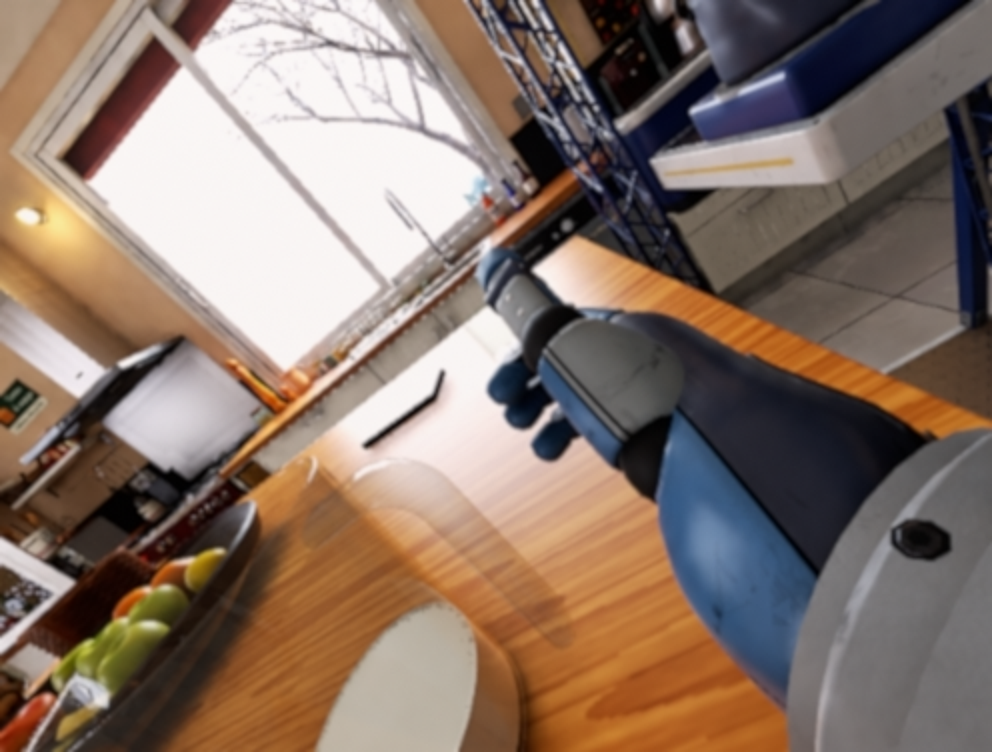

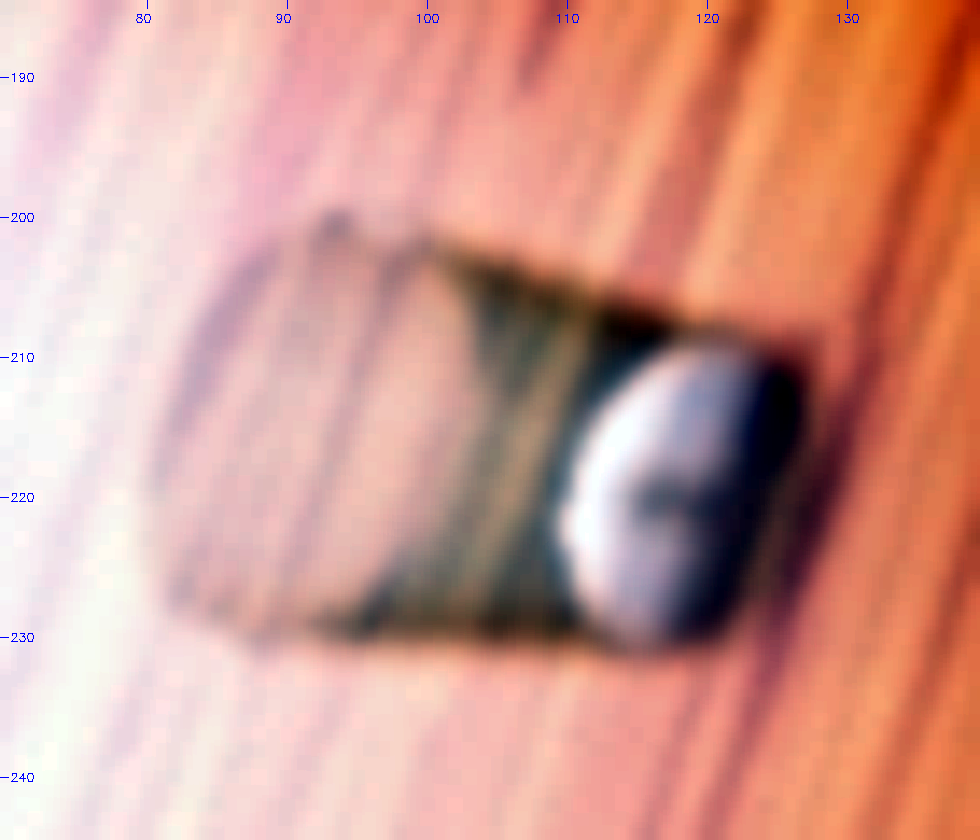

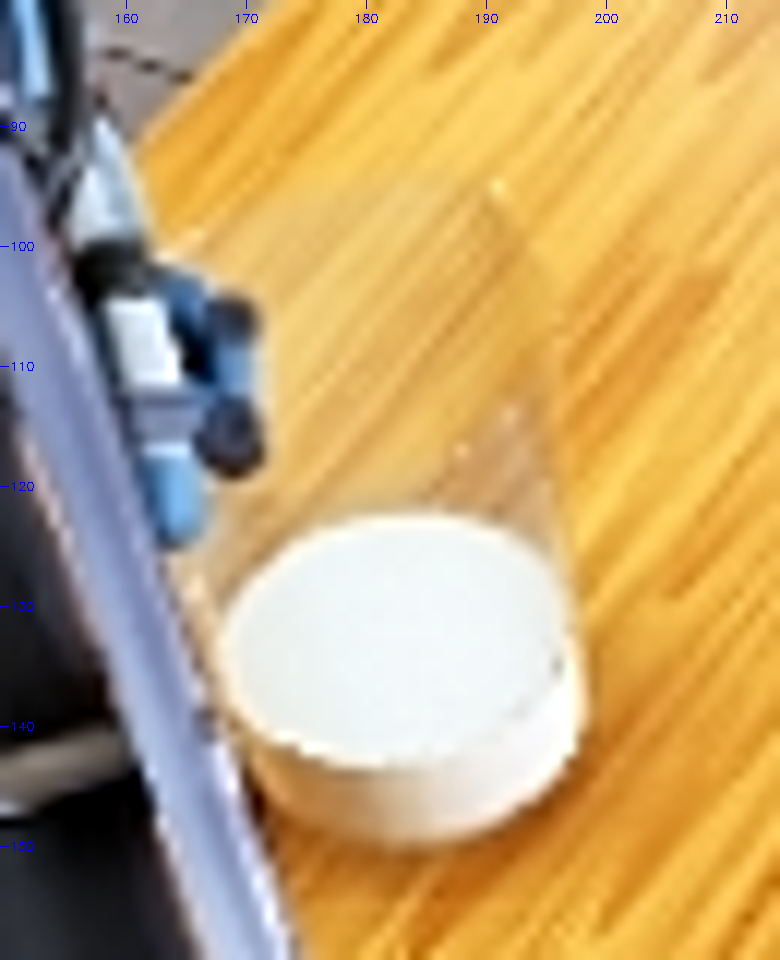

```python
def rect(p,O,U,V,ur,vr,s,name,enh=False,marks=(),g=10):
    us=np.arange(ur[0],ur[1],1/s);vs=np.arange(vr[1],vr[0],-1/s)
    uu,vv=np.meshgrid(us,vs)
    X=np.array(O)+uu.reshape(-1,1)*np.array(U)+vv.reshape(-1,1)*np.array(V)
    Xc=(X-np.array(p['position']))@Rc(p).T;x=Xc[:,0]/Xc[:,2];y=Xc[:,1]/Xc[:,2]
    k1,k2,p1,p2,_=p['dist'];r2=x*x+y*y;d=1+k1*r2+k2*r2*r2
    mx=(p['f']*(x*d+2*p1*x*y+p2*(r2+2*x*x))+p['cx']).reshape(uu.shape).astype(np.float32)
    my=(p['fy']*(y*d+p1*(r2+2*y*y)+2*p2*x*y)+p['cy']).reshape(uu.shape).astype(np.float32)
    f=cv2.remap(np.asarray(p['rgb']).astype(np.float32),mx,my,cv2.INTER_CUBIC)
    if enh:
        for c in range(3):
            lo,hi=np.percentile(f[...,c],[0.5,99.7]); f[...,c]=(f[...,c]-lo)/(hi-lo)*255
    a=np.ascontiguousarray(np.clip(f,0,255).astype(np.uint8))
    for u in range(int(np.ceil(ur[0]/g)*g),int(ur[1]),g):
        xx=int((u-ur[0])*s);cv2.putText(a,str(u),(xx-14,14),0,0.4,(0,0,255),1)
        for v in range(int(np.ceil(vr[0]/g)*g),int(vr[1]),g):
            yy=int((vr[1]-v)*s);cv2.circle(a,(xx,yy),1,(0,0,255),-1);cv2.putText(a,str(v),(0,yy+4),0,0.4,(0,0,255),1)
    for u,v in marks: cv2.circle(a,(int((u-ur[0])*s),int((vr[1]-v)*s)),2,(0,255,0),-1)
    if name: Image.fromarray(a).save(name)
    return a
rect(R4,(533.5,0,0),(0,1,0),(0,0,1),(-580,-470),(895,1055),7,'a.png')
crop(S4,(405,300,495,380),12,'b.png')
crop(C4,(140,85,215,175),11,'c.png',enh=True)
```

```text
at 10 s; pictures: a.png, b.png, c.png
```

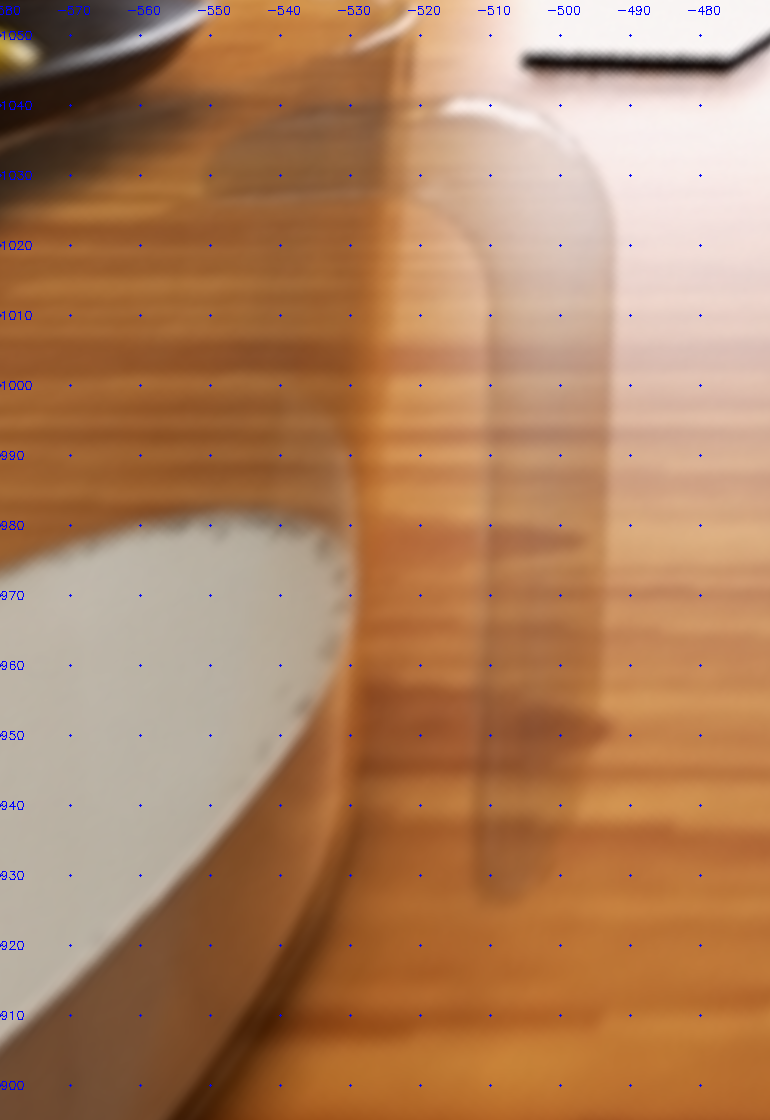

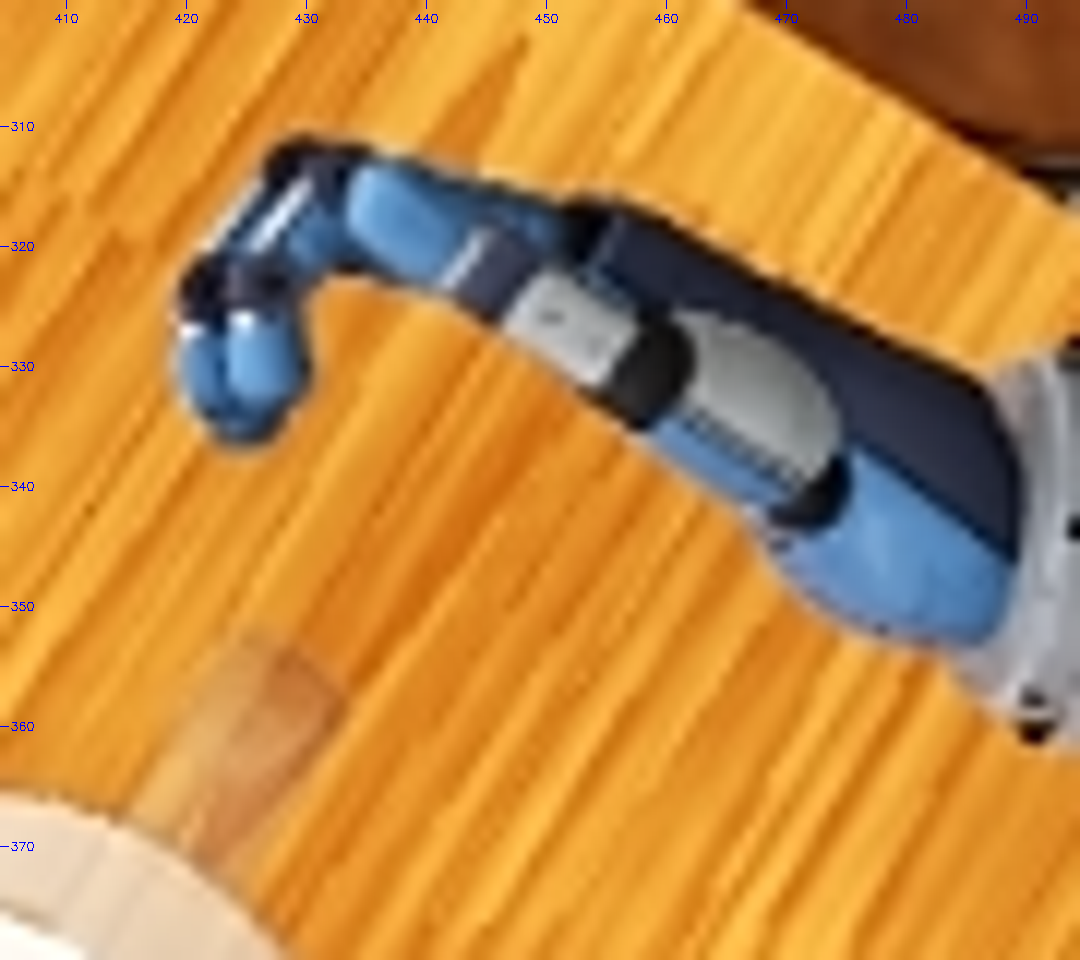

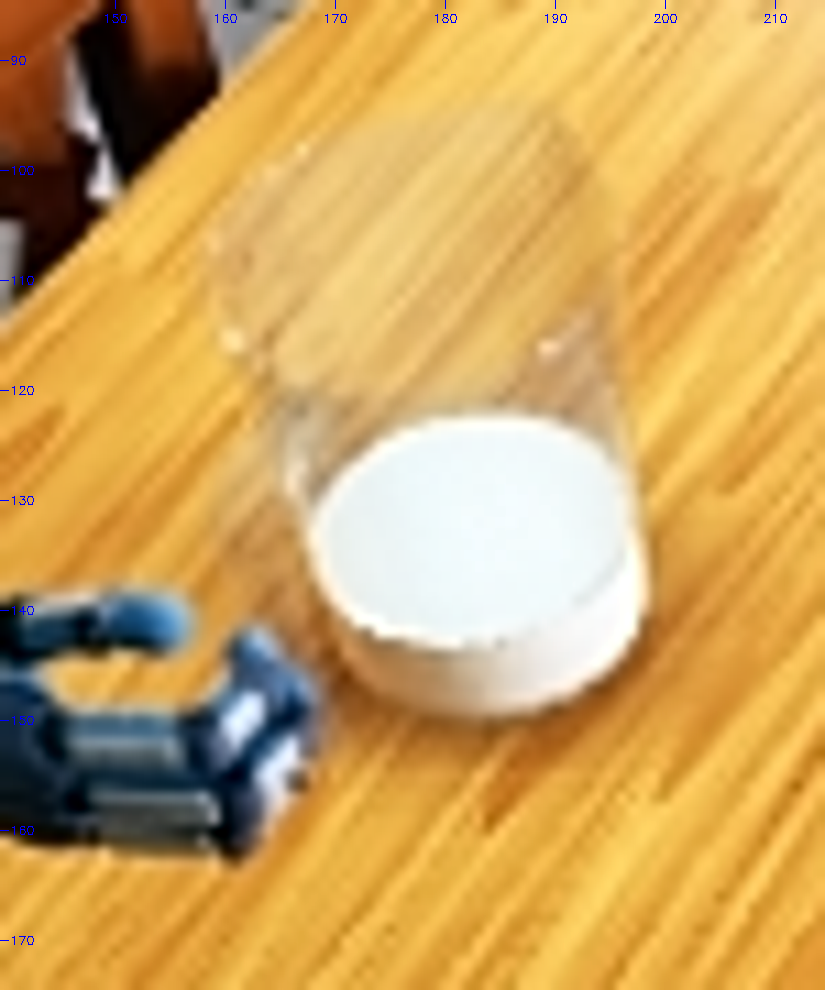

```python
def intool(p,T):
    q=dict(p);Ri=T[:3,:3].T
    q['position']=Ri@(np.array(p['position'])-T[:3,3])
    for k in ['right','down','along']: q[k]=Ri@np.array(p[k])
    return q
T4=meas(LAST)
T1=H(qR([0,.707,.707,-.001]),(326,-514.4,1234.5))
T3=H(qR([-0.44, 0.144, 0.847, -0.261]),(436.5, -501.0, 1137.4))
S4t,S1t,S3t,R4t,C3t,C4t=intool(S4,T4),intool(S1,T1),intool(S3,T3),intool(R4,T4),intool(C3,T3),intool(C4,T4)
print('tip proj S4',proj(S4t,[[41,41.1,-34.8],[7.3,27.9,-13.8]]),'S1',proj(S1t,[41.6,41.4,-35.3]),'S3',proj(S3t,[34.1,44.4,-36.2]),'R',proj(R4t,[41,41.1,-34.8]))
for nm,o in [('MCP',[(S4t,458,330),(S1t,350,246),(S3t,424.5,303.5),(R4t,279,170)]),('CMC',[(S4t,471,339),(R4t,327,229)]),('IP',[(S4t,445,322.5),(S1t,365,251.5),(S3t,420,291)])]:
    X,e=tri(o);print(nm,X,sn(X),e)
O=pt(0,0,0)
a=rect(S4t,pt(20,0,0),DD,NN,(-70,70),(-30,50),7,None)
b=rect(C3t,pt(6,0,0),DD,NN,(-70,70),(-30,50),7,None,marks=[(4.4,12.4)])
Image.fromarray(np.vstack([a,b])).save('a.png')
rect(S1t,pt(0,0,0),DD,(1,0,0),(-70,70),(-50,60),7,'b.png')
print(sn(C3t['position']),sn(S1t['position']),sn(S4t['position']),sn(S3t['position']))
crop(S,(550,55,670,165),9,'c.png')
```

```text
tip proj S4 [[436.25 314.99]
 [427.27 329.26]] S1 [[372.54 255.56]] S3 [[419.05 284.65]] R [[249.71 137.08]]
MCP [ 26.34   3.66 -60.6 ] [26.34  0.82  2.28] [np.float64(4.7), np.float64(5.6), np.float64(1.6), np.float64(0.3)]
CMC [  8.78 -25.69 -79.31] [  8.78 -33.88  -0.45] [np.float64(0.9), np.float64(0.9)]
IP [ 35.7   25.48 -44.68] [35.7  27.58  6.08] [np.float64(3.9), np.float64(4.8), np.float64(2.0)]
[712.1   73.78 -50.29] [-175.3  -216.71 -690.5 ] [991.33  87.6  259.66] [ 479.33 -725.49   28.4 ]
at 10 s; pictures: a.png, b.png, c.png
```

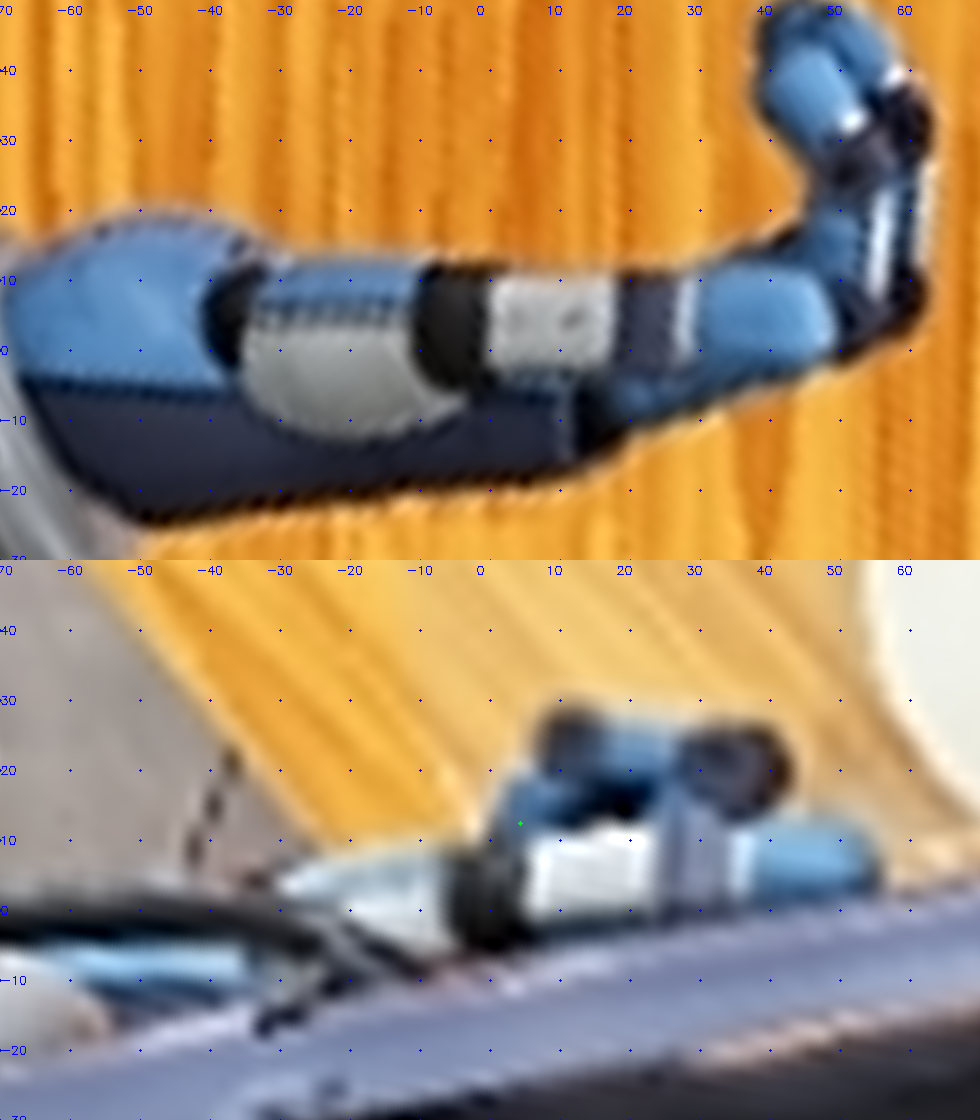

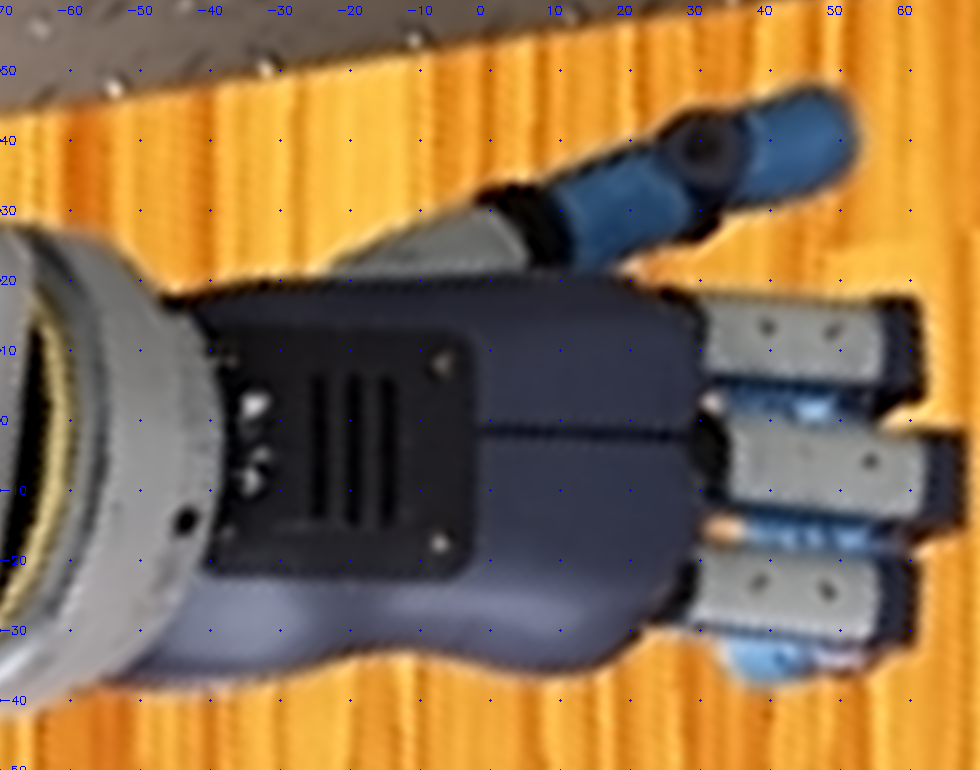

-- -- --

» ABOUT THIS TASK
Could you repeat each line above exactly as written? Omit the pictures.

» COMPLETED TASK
```python
def rect(p,O,U,V,ur,vr,s,name,enh=False,marks=(),g=10):
    us=np.arange(ur[0],ur[1],1/s);vs=np.arange(vr[1],vr[0],-1/s)
    uu,vv=np.meshgrid(us,vs)
    X=np.array(O)+uu.reshape(-1,1)*np.array(U)+vv.reshape(-1,1)*np.array(V)
    Xc=(X-np.array(p['position']))@Rc(p).T;x=Xc[:,0]/Xc[:,2];y=Xc[:,1]/Xc[:,2]
    k1,k2,p1,p2,_=p['dist'];r2=x*x+y*y;d=1+k1*r2+k2*r2*r2
    mx=(p['f']*(x*d+2*p1*x*y+p2*(r2+2*x*x))+p['cx']).reshape(uu.shape).astype(np.float32)
    my=(p['fy']*(y*d+p1*(r2+2*y*y)+2*p2*x*y)+p['cy']).reshape(uu.shape).astype(np.float32)
    f=cv2.remap(np.asarray(p['rgb']).astype(np.float32),mx,my,cv2.INTER_CUBIC)
    if enh:
        for c in range(3):
            lo,hi=np.percentile(f[...,c],[0.5,99.7]); f[...,c]=(f[...,c]-lo)/(hi-lo)*255
    a=np.ascontiguousarray(np.clip(f,0,255).astype(np.uint8))
    for u in range(int(np.ceil(ur[0]/g)*g),int(ur[1]),g):
        xx=int((u-ur[0])*s);cv2.putText(a,str(u),(xx-14,14),0,0.4,(0,0,255),1)
        for v in range(int(np.ceil(vr[0]/g)*g),int(vr[1]),g):
            yy=int((vr[1]-v)*s);cv2.circle(a,(xx,yy),1,(0,0,255),-1);cv2.putText(a,str(v),(0,yy+4),0,0.4,(0,0,255),1)
    for u,v in marks: cv2.circle(a,(int((u-ur[0])*s),int((vr[1]-v)*s)),2,(0,255,0),-1)
    if name: Image.fromarray(a).save(name)
    return a
rect(R4,(533.5,0,0),(0,1,0),(0,0,1),(-580,-470),(895,1055),7,'a.png')
crop(S4,(405,300,495,380),12,'b.png')
crop(C4,(140,85,215,175),11,'c.png',enh=True)
```

```text
at 10 s; pictures: a.png, b.png, c.png
```




```python
def intool(p,T):
    q=dict(p);Ri=T[:3,:3].T
    q['position']=Ri@(np.array(p['position'])-T[:3,3])
    for k in ['right','down','along']: q[k]=Ri@np.array(p[k])
    return q
T4=meas(LAST)
T1=H(qR([0,.707,.707,-.001]),(326,-514.4,1234.5))
T3=H(qR([-0.44, 0.144, 0.847, -0.261]),(436.5, -501.0, 1137.4))
S4t,S1t,S3t,R4t,C3t,C4t=intool(S4,T4),intool(S1,T1),intool(S3,T3),intool(R4,T4),intool(C3,T3),intool(C4,T4)
print('tip proj S4',proj(S4t,[[41,41.1,-34.8],[7.3,27.9,-13.8]]),'S1',proj(S1t,[41.6,41.4,-35.3]),'S3',proj(S3t,[34.1,44.4,-36.2]),'R',proj(R4t,[41,41.1,-34.8]))
for nm,o in [('MCP',[(S4t,458,330),(S1t,350,246),(S3t,424.5,303.5),(R4t,279,170)]),('CMC',[(S4t,471,339),(R4t,327,229)]),('IP',[(S4t,445,322.5),(S1t,365,251.5),(S3t,420,291)])]:
    X,e=tri(o);print(nm,X,sn(X),e)
O=pt(0,0,0)
a=rect(S4t,pt(20,0,0),DD,NN,(-70,70),(-30,50),7,None)
b=rect(C3t,pt(6,0,0),DD,NN,(-70,70),(-30,50),7,None,marks=[(4.4,12.4)])
Image.fromarray(np.vstack([a,b])).save('a.png')
rect(S1t,pt(0,0,0),DD,(1,0,0),(-70,70),(-50,60),7,'b.png')
print(sn(C3t['position']),sn(S1t['position']),sn(S4t['position']),sn(S3t['position']))
crop(S,(550,55,670,165),9,'c.png')
```

```text
tip proj S4 [[436.25 314.99]
 [427.27 329.26]] S1 [[372.54 255.56]] S3 [[419.05 284.65]] R [[249.71 137.08]]
MCP [ 26.34   3.66 -60.6 ] [26.34  0.82  2.28] [np.float64(4.7), np.float64(5.6), np.float64(1.6), np.float64(0.3)]
CMC [  8.78 -25.69 -79.31] [  8.78 -33.88  -0.45] [np.float64(0.9), np.float64(0.9)]
IP [ 35.7   25.48 -44.68] [35.7  27.58  6.08] [np.float64(3.9), np.float64(4.8), np.float64(2.0)]
[712.1   73.78 -50.29] [-175.3  -216.71 -690.5 ] [991.33  87.6  259.66] [ 479.33 -725.49   28.4 ]
at 10 s; pictures: a.png, b.png, c.png
```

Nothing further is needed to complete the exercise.